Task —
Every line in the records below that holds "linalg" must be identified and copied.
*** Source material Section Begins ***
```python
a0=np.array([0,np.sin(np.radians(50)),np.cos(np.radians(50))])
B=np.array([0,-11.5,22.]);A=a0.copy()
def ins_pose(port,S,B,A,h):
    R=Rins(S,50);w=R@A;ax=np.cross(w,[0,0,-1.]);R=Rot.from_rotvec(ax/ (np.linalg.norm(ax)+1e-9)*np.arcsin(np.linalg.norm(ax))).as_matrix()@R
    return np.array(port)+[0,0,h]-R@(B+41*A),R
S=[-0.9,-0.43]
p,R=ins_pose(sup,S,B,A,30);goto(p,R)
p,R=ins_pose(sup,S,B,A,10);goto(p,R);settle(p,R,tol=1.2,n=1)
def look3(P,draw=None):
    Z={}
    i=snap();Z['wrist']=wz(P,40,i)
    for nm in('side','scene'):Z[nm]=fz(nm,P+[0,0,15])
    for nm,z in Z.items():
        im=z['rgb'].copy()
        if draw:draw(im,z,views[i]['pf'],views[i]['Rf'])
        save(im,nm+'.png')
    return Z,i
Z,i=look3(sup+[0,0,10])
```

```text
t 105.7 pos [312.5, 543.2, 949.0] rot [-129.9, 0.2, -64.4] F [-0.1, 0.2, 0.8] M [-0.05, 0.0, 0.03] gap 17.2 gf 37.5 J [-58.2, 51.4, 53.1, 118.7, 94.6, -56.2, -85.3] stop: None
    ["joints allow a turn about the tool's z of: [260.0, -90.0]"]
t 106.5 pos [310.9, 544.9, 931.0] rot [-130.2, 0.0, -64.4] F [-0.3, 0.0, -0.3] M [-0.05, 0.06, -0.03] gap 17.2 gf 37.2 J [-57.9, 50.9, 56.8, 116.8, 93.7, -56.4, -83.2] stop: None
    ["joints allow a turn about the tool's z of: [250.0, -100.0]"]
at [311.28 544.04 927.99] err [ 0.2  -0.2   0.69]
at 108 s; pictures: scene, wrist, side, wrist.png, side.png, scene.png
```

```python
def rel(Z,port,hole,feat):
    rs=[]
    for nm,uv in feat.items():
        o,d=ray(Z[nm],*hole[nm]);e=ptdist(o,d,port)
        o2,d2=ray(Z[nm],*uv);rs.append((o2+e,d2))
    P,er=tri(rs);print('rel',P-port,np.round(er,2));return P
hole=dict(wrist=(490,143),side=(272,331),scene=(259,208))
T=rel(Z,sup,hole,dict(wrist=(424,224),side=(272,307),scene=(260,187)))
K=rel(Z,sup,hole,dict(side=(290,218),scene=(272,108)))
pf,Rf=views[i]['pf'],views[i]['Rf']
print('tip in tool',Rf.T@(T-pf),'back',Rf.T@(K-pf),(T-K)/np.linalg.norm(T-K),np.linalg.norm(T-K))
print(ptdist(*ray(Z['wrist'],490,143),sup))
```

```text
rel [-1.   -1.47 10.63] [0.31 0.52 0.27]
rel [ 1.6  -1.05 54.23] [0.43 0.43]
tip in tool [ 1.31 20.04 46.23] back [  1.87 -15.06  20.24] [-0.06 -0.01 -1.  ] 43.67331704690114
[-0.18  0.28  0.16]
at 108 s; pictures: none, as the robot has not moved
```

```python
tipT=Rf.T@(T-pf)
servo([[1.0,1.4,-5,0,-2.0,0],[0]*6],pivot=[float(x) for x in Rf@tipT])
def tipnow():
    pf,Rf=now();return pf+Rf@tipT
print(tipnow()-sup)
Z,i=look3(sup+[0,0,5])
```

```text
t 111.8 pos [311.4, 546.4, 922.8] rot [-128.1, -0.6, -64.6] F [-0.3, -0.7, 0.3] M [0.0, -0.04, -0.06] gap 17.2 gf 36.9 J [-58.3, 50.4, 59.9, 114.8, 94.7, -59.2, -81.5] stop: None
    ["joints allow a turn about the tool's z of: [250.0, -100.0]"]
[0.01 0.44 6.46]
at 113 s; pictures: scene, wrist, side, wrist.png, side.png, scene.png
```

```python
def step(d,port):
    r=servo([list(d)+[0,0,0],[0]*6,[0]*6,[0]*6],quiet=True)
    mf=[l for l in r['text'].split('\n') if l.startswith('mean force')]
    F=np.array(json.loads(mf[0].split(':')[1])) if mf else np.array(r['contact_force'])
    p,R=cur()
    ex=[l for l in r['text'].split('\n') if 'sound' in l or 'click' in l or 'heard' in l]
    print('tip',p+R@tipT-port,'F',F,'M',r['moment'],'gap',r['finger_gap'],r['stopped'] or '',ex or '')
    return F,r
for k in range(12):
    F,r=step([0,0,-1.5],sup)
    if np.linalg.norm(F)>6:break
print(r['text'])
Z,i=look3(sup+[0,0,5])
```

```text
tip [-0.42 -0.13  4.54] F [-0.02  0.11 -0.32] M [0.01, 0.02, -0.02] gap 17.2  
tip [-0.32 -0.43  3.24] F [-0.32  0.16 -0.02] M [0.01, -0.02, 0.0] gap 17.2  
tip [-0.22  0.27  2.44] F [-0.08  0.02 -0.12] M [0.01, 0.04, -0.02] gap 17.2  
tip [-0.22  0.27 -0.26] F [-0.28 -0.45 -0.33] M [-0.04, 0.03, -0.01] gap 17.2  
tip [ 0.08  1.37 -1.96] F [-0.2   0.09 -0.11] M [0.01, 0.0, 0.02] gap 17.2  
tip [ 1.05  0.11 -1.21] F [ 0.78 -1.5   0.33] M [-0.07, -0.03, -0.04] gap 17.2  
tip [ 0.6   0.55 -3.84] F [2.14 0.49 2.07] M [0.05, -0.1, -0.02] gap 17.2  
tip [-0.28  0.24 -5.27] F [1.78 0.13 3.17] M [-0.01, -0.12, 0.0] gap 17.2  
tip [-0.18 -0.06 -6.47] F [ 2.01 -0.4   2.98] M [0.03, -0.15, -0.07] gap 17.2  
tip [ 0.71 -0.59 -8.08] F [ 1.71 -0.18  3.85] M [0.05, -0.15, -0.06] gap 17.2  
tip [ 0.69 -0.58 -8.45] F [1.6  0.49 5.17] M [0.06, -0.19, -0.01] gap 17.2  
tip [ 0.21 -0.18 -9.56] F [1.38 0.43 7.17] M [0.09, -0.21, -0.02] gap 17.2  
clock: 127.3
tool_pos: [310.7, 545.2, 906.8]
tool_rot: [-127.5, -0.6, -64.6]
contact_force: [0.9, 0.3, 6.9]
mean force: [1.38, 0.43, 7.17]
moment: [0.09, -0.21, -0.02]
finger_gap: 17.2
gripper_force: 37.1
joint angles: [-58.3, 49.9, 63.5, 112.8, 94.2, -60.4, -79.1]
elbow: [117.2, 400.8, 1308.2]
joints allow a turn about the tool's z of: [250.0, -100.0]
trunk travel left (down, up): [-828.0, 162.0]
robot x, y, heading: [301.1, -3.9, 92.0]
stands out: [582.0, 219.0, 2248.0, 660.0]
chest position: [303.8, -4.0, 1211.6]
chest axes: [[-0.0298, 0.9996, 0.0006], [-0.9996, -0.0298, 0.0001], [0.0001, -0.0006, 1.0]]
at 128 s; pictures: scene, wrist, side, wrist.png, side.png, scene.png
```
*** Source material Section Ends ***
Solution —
    R=Rins(S,50);w=R@A;ax=np.cross(w,[0,0,-1.]);R=Rot.from_rotvec(ax/ (np.linalg.norm(ax)+1e-9)*np.arcsin(np.linalg.norm(ax))).as_matrix()@R
print('tip in tool',Rf.T@(T-pf),'back',Rf.T@(K-pf),(T-K)/np.linalg.norm(T-K),np.linalg.norm(T-K))
    if np.linalg.norm(F)>6:break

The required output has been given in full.